Alestra S. de R.L. de C.V.
- Company type: Subsidiary
- Industry: IT Services
- Founded: 1995; 31 years ago
- Headquarters: San Pedro Garza García, Mexico, Mexico
- Area served: Mexico
- Key people: Armando Garza Sada (chairman) Rolando Zubirán Shetler (CEO)
- Products: ERP Cloud, Smart Mobility, Enterprise C-Computing
- Revenue: US$ 415 million (2014)
- Net income: US$ 103 million (2014)
- Total assets: US$ 628 million (2014)
- Number of employees: 1,800
- Parent: Alfa
- Website: www.alestra.mx

= Alestra =

Mexican IT services company

Alestra S. de R.L. de C.V., known as Alestra, is a Mexican IT Services company headquartered in San Pedro Garza García, Nuevo León, Mexico. It provides IT solutions for the corporate sector in Mexico. It is a subsidiary of the Mexican conglomerate Alfa.

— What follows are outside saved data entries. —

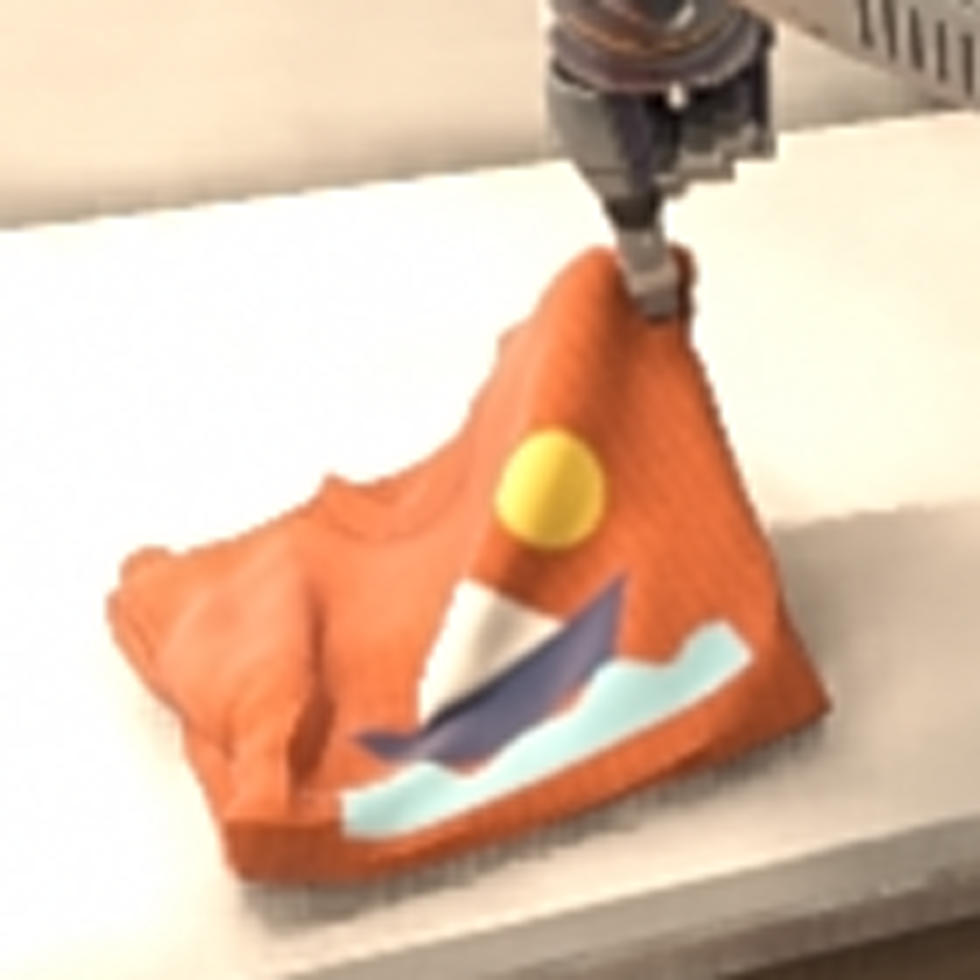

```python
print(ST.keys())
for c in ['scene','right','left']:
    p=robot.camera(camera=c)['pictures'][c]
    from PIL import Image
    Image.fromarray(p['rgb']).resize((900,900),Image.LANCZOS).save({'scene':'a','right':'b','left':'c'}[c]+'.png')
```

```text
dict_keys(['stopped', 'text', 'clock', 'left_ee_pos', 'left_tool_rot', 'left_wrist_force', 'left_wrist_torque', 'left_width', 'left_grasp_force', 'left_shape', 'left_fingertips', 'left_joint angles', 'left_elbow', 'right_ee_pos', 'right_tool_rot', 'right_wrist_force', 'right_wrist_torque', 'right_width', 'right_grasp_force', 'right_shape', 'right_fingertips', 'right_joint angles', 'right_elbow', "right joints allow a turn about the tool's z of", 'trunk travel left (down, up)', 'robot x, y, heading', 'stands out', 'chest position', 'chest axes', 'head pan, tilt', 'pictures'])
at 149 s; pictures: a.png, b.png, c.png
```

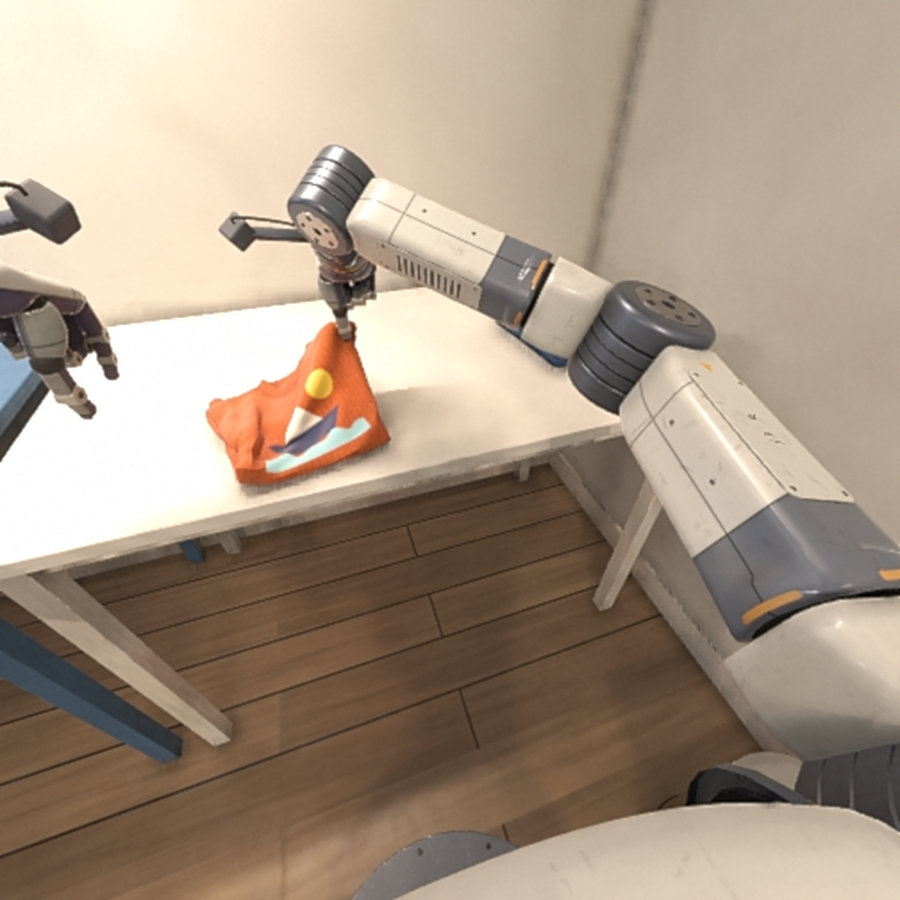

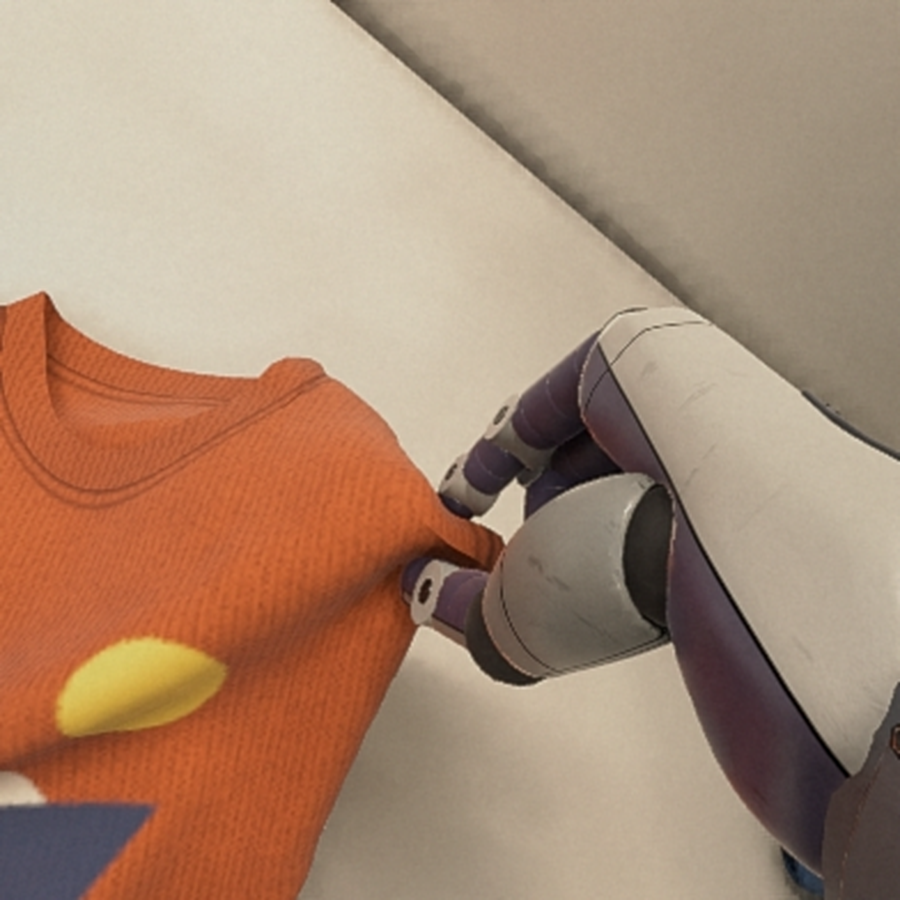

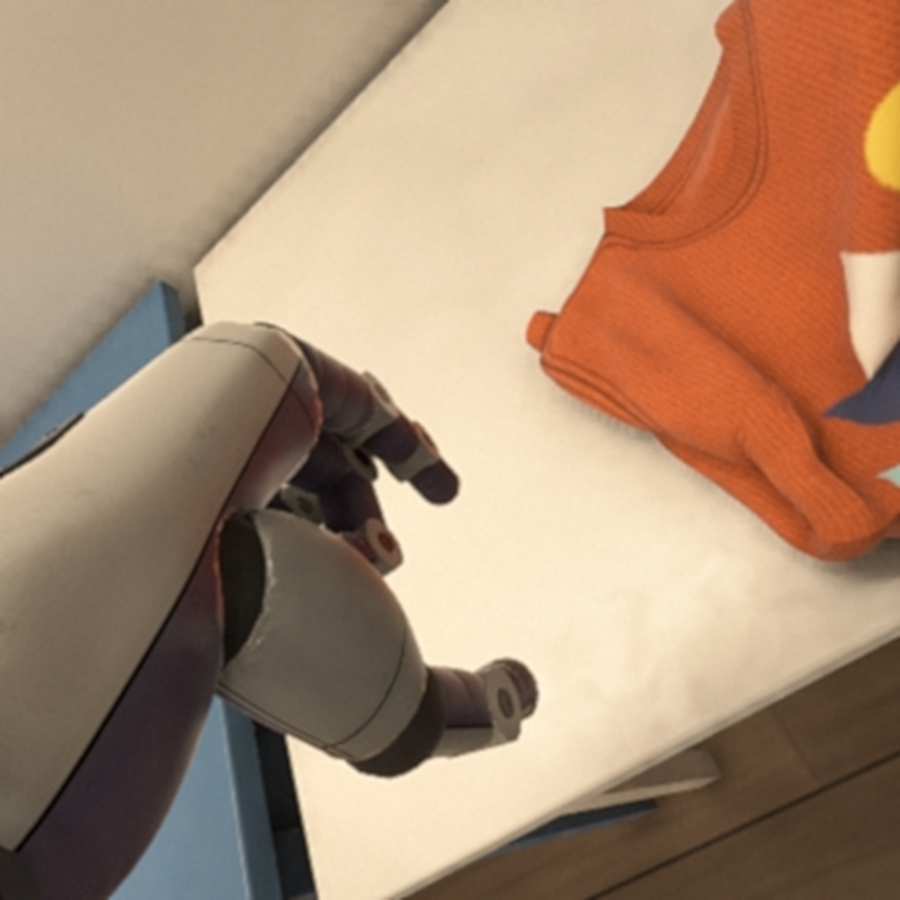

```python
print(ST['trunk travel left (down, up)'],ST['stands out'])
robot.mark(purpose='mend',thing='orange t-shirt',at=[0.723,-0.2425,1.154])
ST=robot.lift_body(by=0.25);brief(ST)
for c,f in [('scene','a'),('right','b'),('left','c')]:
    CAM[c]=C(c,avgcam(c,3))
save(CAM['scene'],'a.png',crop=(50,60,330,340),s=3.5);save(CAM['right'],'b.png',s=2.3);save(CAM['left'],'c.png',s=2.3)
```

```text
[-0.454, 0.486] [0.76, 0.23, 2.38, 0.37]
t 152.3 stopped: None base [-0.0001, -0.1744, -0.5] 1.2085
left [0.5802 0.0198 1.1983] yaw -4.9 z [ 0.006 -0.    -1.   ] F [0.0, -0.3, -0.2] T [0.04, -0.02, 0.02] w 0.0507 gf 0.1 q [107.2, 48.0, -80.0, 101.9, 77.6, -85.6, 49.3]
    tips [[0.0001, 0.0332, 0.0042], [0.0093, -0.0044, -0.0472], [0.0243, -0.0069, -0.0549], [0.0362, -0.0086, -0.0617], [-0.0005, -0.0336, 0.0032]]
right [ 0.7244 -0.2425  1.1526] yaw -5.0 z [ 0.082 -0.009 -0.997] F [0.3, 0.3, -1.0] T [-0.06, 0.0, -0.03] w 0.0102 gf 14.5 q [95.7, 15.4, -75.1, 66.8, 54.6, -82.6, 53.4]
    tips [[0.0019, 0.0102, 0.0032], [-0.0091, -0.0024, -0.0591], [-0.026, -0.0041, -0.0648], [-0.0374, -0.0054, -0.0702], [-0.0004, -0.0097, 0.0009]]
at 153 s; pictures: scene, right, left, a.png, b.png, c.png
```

Alestra reported revenues of $415 million for 2014. It employs more than 1,600 people and operates five data centers, 3 in Monterrey, 1 in Guadalajara, and 1 in Querétaro.

In 2011, its parent company, Alfa, acquired 49% of Alestra's shares from AT&T.

In January 2016, Alestra (through its parent company Alfa) bought Axtel.